No, we need warnings for certificates that aren't trusted. Otherwise SSL does nothing to prevent man-in-the-middle attacks.
What would be ideal is to support secure DNS with certificates in the DNS. Then you know you have the right certificate and don't need any certificate authorities at all. Of course, you have to trust the secure DNS. so it's just pushing the trust problem down the road.
No, we need warnings for certificates that aren't trusted. Otherwise SSL does nothing to prevent man-in-the-middle attacks.
But without a fully qualified domain name, CAs shall not issue a trusted certificate. So we also need a reliable way to provide trustable names for devices on a non-technical users' home network that have a web-based administration interface, such as a modem, router, printer, or NAS.
What would be ideal is to support secure DNS with certificates in the DNS.

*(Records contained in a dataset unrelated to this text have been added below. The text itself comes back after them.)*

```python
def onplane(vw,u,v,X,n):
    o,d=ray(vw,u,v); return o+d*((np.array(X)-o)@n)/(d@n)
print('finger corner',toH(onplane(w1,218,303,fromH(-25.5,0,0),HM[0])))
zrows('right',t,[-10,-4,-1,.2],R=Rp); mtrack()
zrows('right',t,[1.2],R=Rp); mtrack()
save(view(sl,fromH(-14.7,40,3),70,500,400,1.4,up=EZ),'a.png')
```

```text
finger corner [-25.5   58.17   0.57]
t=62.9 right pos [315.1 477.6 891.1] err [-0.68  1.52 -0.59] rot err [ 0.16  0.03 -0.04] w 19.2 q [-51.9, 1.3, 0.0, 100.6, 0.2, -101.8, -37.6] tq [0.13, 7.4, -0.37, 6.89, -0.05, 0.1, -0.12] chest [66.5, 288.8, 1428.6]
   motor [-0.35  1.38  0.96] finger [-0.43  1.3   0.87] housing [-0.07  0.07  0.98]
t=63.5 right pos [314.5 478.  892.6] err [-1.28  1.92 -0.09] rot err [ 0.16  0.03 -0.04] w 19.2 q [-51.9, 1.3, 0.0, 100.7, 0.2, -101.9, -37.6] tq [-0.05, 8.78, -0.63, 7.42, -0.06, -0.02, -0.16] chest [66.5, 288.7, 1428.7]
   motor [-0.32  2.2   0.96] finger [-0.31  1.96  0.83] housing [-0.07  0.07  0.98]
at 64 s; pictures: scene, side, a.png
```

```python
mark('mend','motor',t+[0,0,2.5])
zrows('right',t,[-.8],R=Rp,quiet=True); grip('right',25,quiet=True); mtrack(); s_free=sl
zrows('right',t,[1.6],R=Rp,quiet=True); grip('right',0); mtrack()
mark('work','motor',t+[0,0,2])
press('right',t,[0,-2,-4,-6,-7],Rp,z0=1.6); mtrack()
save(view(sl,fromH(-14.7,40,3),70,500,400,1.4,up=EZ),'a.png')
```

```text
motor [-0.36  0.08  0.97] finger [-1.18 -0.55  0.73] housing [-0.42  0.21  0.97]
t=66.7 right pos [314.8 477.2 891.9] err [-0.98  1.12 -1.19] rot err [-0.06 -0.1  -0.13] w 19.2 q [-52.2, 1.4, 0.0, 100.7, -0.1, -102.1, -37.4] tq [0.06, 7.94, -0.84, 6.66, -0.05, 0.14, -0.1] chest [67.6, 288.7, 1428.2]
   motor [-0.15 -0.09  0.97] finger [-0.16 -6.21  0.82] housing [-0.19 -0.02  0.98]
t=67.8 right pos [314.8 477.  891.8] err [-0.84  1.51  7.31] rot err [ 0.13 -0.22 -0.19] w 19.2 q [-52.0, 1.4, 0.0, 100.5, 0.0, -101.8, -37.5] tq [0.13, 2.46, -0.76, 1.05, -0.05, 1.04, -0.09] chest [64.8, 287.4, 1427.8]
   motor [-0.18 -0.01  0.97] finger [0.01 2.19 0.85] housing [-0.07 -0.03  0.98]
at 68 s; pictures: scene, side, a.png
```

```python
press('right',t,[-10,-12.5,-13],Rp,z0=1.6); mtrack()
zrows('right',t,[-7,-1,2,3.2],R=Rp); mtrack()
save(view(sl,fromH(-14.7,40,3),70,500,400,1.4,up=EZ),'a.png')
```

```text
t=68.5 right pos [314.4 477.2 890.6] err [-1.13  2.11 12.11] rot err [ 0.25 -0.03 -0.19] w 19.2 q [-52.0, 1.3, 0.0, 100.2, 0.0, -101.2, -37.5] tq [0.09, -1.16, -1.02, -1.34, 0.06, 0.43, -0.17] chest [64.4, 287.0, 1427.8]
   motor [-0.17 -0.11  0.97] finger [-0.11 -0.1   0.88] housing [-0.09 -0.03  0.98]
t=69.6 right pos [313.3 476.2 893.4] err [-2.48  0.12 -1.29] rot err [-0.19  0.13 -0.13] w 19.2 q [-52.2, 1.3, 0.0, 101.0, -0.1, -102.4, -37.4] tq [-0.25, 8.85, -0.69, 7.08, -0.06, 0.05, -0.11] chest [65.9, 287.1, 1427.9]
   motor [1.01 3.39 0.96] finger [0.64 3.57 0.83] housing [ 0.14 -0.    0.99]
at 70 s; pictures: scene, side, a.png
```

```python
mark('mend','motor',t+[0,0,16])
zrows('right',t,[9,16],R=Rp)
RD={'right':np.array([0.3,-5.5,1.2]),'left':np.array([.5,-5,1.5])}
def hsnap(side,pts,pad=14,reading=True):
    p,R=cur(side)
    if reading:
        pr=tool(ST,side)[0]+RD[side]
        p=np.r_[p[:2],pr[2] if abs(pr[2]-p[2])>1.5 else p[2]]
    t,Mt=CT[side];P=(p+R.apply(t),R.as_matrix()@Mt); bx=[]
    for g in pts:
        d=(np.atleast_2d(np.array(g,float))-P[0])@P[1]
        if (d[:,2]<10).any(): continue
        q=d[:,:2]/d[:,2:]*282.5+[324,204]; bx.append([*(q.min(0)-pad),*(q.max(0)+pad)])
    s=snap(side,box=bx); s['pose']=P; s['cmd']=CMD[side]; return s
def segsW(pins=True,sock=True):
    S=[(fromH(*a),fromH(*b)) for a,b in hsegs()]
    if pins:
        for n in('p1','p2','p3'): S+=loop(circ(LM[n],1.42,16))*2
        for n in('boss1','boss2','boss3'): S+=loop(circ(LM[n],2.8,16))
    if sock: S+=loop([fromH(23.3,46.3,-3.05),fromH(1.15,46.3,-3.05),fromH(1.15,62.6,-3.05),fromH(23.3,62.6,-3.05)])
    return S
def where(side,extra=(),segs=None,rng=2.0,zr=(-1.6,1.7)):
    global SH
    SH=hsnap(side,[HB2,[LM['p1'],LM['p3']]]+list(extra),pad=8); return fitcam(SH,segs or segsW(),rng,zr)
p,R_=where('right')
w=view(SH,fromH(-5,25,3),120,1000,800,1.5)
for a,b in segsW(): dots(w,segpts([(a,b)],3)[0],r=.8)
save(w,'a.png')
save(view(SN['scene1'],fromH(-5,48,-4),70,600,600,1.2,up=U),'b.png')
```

I agree that DANE would be ideal. But DANE relies on DNSSEC, which has faced practical problems that hinder adoption. Before about a year and a half ago, DNSSEC's root zone key was too short (1024 bit RSA) for browsers to accept as part of a certificate chain. And many domain name registrars bundle zone hosting with a domain, but a lot of these (such as GoDaddy) have charged more for zone hosting with DNSSEC than for zone hosting without DNSSEC.
If they did care about the end user's security, they wouldn't make stupid changes like not trusting end-user / admin installed CA certs by default.
Chrome opts in through its network security config file, and Firefox has its own TLS engine. So this affects mostly native apps that use Android's TLS engine.
Since when does removing / forbidding the user's input on trust somehow boost their security?!?!?
Malware has in the past added certificates as a means of intercepting apps' traffic. So have governments.
You know you can get a ssl cert for free and have it configured in like 30 seconds with certbot, right?
All websites with a fully qualified domain name qualify for a domain-validated certificate without charge from Let's Encrypt. Every certificate that Let's Encrypt issues is logged in CT.
A lot of people, including myself use LetsEncrypt on a CPanel based hosting account to generate certs for a website.
Are those local, self-signed certificates or something that is registered somewhere?
You could answer that question with five seconds on a search engine. Google Search for let's encrypt certificate transparency produces, as its first result, a document stating the following: "We submit all certificates to Certificate Transparency logs as we issue them."
In answer to your subject, from https://letsencrypt.org/certif...:
So LetsEncrypt certs will work fine with Chrome.
Note to ACs: I usually delete AC replies without reading them. If you want to talk to me, log in.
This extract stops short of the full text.